Wu first cited the RR experiment months ahead of its publication

Wu first cited the RR experiment months ahead of its publication

The first of many writings by Wu that reference the Rustad-Ruby work was Beta Disintegration, Allowed and Forbidden Decay, published December 1952 in the journal Physica.

Note that is the very month the first results from the RR experiment were submitted for publication. In fact, Wu’s paper was received by the Dutch scientific journal months earlier, on June 9, 1952, soon after Stan had begun his graduate work at Brookhaven.

Already at that early date, Wu would write:

However the latest results on the 6He recoil experiment *) by using well-defined 6He source is strongly in favor of the tensor interaction. Supplementary experiments are being carried out to check any possible scattering effects.

The footnote reads:

R u b y, S. and R u s t a d, B. Private communication (Columbia Univ. or Brookhaven Nat. Lab.).

Overall, the paper is a review of the state of play in 1952 regarding the interaction form and coupling constants in beta decay.
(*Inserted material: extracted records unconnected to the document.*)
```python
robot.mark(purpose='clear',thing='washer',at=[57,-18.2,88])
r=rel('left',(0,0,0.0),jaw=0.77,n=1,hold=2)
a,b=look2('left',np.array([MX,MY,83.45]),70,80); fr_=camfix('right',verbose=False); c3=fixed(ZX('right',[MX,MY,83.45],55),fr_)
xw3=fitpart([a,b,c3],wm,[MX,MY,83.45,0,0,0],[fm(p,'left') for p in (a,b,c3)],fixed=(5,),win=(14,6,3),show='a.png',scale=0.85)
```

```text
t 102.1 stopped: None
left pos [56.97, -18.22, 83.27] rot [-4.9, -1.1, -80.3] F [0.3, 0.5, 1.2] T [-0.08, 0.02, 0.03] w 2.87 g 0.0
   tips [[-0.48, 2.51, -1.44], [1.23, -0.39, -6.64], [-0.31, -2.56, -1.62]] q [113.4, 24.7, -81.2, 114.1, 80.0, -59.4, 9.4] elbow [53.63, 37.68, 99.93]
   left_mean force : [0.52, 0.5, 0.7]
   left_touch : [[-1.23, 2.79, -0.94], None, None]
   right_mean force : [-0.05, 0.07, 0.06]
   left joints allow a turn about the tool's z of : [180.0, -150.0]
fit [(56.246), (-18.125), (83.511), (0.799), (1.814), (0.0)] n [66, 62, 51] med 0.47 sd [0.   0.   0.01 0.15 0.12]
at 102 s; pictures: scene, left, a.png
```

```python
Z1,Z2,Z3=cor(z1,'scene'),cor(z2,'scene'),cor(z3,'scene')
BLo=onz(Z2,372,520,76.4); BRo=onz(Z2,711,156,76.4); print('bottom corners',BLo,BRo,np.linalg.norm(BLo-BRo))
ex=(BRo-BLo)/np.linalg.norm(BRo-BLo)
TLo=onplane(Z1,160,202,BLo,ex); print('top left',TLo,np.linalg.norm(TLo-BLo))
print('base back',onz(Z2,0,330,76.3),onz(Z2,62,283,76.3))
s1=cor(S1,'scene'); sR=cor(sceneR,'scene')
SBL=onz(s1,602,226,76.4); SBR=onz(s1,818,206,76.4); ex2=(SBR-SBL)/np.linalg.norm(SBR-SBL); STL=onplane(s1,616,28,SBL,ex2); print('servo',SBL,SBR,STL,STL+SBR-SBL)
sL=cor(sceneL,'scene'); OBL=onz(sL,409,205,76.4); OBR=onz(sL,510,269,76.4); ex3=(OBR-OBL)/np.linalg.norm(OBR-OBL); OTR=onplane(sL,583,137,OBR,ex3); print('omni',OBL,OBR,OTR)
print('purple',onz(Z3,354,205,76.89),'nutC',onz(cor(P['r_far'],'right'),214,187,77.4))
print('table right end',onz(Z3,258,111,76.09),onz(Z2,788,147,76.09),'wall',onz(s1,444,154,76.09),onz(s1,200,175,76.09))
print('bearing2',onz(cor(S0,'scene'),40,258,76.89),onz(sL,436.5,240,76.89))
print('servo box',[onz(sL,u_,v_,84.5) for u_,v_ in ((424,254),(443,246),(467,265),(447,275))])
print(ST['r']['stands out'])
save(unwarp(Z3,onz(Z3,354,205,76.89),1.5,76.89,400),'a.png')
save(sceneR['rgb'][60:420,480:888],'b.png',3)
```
Among the paper’s seven conclusions is this one.

7. Reliable results from nuclear recoil experiments will help to decide between (S, T), (V, A) or (V, T).

Another Wu-connected paper that cited Rustad-Ruby before publication was The Fermi Term in Beta-Neutrino Correlation by Columbia physicist D. C. Peaslee, which was received for publication by The Physical Review one week before the first RR paper appeared in print. 

Peaslee writes:

Measurements of beta-neutrino correlation on He6 show that G[amow-Teller]=T[ensor]. One now seeks a suitable use for determining the F[ermi] component by beta-neutrino correlation.

He then proceeds to suggest that "the most favorable parent isotope [to determine the F component] appears to be A35.

That turned out to be prophetic because it was correlation experiments with A35 that later provided some of the first evidence that RR could be wrong. 

With these papers, we see Wu's early promotion of the tensor interpretation, as well as the seed of its later reversal. The fact that both papers preceded the publication of the first RR paper is a sign of the coordination of experimental work in Wu's laboratory.